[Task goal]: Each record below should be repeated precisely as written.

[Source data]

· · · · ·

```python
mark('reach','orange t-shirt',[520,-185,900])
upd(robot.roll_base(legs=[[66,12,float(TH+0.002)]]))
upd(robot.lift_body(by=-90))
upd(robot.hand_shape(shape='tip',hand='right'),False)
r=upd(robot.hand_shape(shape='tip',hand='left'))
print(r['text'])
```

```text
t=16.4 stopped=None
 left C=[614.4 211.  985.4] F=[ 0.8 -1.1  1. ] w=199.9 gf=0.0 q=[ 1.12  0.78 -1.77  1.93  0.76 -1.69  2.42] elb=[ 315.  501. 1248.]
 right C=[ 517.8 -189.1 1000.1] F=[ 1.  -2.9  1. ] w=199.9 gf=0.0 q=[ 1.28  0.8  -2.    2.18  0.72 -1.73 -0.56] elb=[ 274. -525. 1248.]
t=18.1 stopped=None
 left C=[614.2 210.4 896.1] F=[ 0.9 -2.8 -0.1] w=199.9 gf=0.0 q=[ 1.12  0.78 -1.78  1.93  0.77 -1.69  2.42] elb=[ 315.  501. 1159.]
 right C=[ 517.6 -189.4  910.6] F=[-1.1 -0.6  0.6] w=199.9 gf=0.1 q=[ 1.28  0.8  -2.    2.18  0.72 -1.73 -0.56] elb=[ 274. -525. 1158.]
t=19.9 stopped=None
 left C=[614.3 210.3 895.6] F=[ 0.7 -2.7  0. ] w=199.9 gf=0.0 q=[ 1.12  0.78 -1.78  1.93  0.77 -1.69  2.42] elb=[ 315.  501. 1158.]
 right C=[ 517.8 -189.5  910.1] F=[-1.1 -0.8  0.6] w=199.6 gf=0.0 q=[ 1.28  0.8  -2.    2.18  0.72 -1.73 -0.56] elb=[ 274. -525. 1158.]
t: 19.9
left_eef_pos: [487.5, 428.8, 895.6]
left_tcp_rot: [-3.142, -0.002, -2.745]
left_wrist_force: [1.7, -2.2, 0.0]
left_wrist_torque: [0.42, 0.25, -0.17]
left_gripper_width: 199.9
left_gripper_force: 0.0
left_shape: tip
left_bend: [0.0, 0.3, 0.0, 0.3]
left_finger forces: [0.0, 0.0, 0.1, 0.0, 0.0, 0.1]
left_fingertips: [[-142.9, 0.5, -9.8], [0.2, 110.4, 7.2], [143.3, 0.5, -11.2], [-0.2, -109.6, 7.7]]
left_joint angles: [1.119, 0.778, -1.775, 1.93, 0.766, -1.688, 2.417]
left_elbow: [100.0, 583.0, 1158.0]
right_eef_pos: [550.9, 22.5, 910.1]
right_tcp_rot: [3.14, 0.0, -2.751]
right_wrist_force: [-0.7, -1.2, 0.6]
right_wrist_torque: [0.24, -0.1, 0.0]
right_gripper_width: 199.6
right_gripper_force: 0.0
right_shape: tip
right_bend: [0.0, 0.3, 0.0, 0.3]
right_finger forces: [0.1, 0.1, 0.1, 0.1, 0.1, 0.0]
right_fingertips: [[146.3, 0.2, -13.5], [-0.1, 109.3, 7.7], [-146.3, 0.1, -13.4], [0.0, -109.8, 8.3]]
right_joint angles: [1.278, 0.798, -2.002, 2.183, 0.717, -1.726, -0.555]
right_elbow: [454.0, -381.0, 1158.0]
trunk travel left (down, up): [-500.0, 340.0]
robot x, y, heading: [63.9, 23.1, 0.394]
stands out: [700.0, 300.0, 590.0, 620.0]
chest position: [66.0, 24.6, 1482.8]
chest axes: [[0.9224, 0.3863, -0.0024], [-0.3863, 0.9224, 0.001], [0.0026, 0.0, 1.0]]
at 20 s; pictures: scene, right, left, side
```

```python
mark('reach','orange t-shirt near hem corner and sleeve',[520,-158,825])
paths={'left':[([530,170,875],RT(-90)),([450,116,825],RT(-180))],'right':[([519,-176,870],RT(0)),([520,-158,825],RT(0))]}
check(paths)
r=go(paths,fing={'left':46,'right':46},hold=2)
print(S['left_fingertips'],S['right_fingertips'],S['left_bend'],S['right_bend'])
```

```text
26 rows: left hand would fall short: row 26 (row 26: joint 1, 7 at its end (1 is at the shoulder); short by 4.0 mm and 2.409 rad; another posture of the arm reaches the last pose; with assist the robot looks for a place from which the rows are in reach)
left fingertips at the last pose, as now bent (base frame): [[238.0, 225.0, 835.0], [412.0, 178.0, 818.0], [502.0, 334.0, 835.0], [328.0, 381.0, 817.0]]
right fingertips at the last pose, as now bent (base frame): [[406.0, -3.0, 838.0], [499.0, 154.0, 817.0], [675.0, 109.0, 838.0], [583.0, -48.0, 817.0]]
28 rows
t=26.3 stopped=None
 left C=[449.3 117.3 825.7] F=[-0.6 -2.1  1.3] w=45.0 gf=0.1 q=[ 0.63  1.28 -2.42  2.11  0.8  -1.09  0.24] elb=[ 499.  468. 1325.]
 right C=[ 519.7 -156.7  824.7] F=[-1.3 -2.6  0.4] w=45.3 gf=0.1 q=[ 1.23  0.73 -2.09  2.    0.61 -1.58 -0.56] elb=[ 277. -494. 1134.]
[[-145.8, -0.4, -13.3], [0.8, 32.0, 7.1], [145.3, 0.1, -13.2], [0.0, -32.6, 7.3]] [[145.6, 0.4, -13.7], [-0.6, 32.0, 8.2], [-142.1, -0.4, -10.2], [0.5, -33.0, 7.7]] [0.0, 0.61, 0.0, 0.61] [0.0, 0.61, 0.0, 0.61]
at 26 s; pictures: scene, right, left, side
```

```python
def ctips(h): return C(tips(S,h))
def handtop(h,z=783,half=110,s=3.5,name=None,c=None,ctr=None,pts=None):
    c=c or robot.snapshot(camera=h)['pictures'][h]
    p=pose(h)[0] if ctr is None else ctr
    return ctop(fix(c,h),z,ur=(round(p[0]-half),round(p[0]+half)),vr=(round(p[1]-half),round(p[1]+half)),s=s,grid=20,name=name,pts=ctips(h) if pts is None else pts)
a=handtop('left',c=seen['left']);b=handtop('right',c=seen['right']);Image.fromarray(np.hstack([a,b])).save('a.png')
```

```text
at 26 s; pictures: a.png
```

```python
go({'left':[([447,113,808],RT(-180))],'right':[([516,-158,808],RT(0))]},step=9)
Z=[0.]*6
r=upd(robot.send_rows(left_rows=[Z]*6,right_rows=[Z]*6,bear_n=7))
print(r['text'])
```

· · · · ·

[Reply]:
```python
mark('reach','orange t-shirt',[520,-185,900])
upd(robot.roll_base(legs=[[66,12,float(TH+0.002)]]))
upd(robot.lift_body(by=-90))
upd(robot.hand_shape(shape='tip',hand='right'),False)
r=upd(robot.hand_shape(shape='tip',hand='left'))
print(r['text'])
```

```text
t=16.4 stopped=None
 left C=[614.4 211.  985.4] F=[ 0.8 -1.1  1. ] w=199.9 gf=0.0 q=[ 1.12  0.78 -1.77  1.93  0.76 -1.69  2.42] elb=[ 315.  501. 1248.]
 right C=[ 517.8 -189.1 1000.1] F=[ 1.  -2.9  1. ] w=199.9 gf=0.0 q=[ 1.28  0.8  -2.    2.18  0.72 -1.73 -0.56] elb=[ 274. -525. 1248.]
t=18.1 stopped=None
 left C=[614.2 210.4 896.1] F=[ 0.9 -2.8 -0.1] w=199.9 gf=0.0 q=[ 1.12  0.78 -1.78  1.93  0.77 -1.69  2.42] elb=[ 315.  501. 1159.]
 right C=[ 517.6 -189.4  910.6] F=[-1.1 -0.6  0.6] w=199.9 gf=0.1 q=[ 1.28  0.8  -2.    2.18  0.72 -1.73 -0.56] elb=[ 274. -525. 1158.]
t=19.9 stopped=None
 left C=[614.3 210.3 895.6] F=[ 0.7 -2.7  0. ] w=199.9 gf=0.0 q=[ 1.12  0.78 -1.78  1.93  0.77 -1.69  2.42] elb=[ 315.  501. 1158.]
 right C=[ 517.8 -189.5  910.1] F=[-1.1 -0.8  0.6] w=199.6 gf=0.0 q=[ 1.28  0.8  -2.    2.18  0.72 -1.73 -0.56] elb=[ 274. -525. 1158.]
t: 19.9
left_eef_pos: [487.5, 428.8, 895.6]
left_tcp_rot: [-3.142, -0.002, -2.745]
left_wrist_force: [1.7, -2.2, 0.0]
left_wrist_torque: [0.42, 0.25, -0.17]
left_gripper_width: 199.9
left_gripper_force: 0.0
left_shape: tip
left_bend: [0.0, 0.3, 0.0, 0.3]
left_finger forces: [0.0, 0.0, 0.1, 0.0, 0.0, 0.1]
left_fingertips: [[-142.9, 0.5, -9.8], [0.2, 110.4, 7.2], [143.3, 0.5, -11.2], [-0.2, -109.6, 7.7]]
left_joint angles: [1.119, 0.778, -1.775, 1.93, 0.766, -1.688, 2.417]
left_elbow: [100.0, 583.0, 1158.0]
right_eef_pos: [550.9, 22.5, 910.1]
right_tcp_rot: [3.14, 0.0, -2.751]
right_wrist_force: [-0.7, -1.2, 0.6]
right_wrist_torque: [0.24, -0.1, 0.0]
right_gripper_width: 199.6
right_gripper_force: 0.0
right_shape: tip
right_bend: [0.0, 0.3, 0.0, 0.3]
right_finger forces: [0.1, 0.1, 0.1, 0.1, 0.1, 0.0]
right_fingertips: [[146.3, 0.2, -13.5], [-0.1, 109.3, 7.7], [-146.3, 0.1, -13.4], [0.0, -109.8, 8.3]]
right_joint angles: [1.278, 0.798, -2.002, 2.183, 0.717, -1.726, -0.555]
right_elbow: [454.0, -381.0, 1158.0]
trunk travel left (down, up): [-500.0, 340.0]
robot x, y, heading: [63.9, 23.1, 0.394]
stands out: [700.0, 300.0, 590.0, 620.0]
chest position: [66.0, 24.6, 1482.8]
chest axes: [[0.9224, 0.3863, -0.0024], [-0.3863, 0.9224, 0.001], [0.0026, 0.0, 1.0]]
at 20 s; pictures: scene, right, left, side
```

```python
mark('reach','orange t-shirt near hem corner and sleeve',[520,-158,825])
paths={'left':[([530,170,875],RT(-90)),([450,116,825],RT(-180))],'right':[([519,-176,870],RT(0)),([520,-158,825],RT(0))]}
check(paths)
r=go(paths,fing={'left':46,'right':46},hold=2)
print(S['left_fingertips'],S['right_fingertips'],S['left_bend'],S['right_bend'])
```

```text
26 rows: left hand would fall short: row 26 (row 26: joint 1, 7 at its end (1 is at the shoulder); short by 4.0 mm and 2.409 rad; another posture of the arm reaches the last pose; with assist the robot looks for a place from which the rows are in reach)
left fingertips at the last pose, as now bent (base frame): [[238.0, 225.0, 835.0], [412.0, 178.0, 818.0], [502.0, 334.0, 835.0], [328.0, 381.0, 817.0]]
right fingertips at the last pose, as now bent (base frame): [[406.0, -3.0, 838.0], [499.0, 154.0, 817.0], [675.0, 109.0, 838.0], [583.0, -48.0, 817.0]]
28 rows
t=26.3 stopped=None
 left C=[449.3 117.3 825.7] F=[-0.6 -2.1  1.3] w=45.0 gf=0.1 q=[ 0.63  1.28 -2.42  2.11  0.8  -1.09  0.24] elb=[ 499.  468. 1325.]
 right C=[ 519.7 -156.7  824.7] F=[-1.3 -2.6  0.4] w=45.3 gf=0.1 q=[ 1.23  0.73 -2.09  2.    0.61 -1.58 -0.56] elb=[ 277. -494. 1134.]
[[-145.8, -0.4, -13.3], [0.8, 32.0, 7.1], [145.3, 0.1, -13.2], [0.0, -32.6, 7.3]] [[145.6, 0.4, -13.7], [-0.6, 32.0, 8.2], [-142.1, -0.4, -10.2], [0.5, -33.0, 7.7]] [0.0, 0.61, 0.0, 0.61] [0.0, 0.61, 0.0, 0.61]
at 26 s; pictures: scene, right, left, side
```

```python
def ctips(h): return C(tips(S,h))
def handtop(h,z=783,half=110,s=3.5,name=None,c=None,ctr=None,pts=None):
    c=c or robot.snapshot(camera=h)['pictures'][h]
    p=pose(h)[0] if ctr is None else ctr
    return ctop(fix(c,h),z,ur=(round(p[0]-half),round(p[0]+half)),vr=(round(p[1]-half),round(p[1]+half)),s=s,grid=20,name=name,pts=ctips(h) if pts is None else pts)
a=handtop('left',c=seen['left']);b=handtop('right',c=seen['right']);Image.fromarray(np.hstack([a,b])).save('a.png')
```

```text
at 26 s; pictures: a.png
```

```python
go({'left':[([447,113,808],RT(-180))],'right':[([516,-158,808],RT(0))]},step=9)
Z=[0.]*6
r=upd(robot.send_rows(left_rows=[Z]*6,right_rows=[Z]*6,bear_n=7))
print(r['text'])
```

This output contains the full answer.